そもそも音に耳を澄ます行為は、環境の中から音を聴き分ける、「いのち」に直結する行為だった。

音場の「奥行き」の中で、特定の音との間合いを測る。

「奥行き」を度外視した「大小」「強弱」だけでは、私たちは音を評価することができない。
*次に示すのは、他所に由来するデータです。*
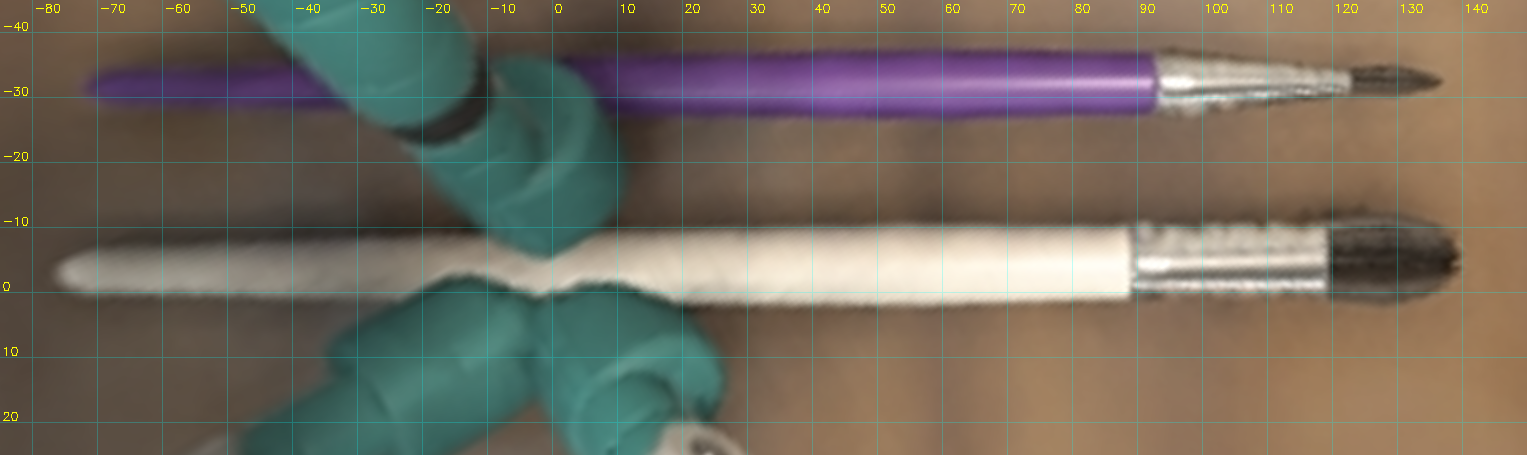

音楽についても、「いのち」の原初を忘れて考え進むのは、危険だ。

 

 

敬愛するアッシュさんとのなうでのやりとりで、私が、ガムランのグンデル奏者が「叩くと同時に前の音を左手で押さえて止める、ということを、あの速い演奏の中で1音1音必ずやるのがすごい」と申し上げたのに対して、アッシュさんが

 

「ほんとうにすごいと思います。でも、楽器の構造は、鍵盤(?)を叩いて出る音が長く響くように作られているのですよね?」

 

とご指摘下さって、本当にハッとしたのだった。

さらにアッシュさん、

 

「最後の一音はミュートしないで響くに任せるんでしょうか。」

 

重要なご指摘!そこのところは気になってた気がします!でもはっきりと意識に載せて考え直してなかった。

本質を見抜く方だなあつくづく。

 

それまで1曲を通してあれだけ偏執狂的強迫神経症的に1音1音ミュートして、曲の隅々まで意識のコントロールで支配して、最後の1音は「響くに任せる」。

あの余韻に浸る時の満ち足りた気持ち。

「演奏」と「最後の余韻」、「人為・意識」と「自然」とが、相互に補完して一つの世界を作る、むしろこの「最後の余韻」こそが曲の本体、「演奏」を包摂しこれを成り立たせる大きな世界、なのではないか、とすら。

ガムランの、ときに長大な叙事詩全体の過剰な音の積み上げも、けっきょく最後の1音に至るため、その「減衰」に耳を澄ますためにあるのではないか?とふと思う。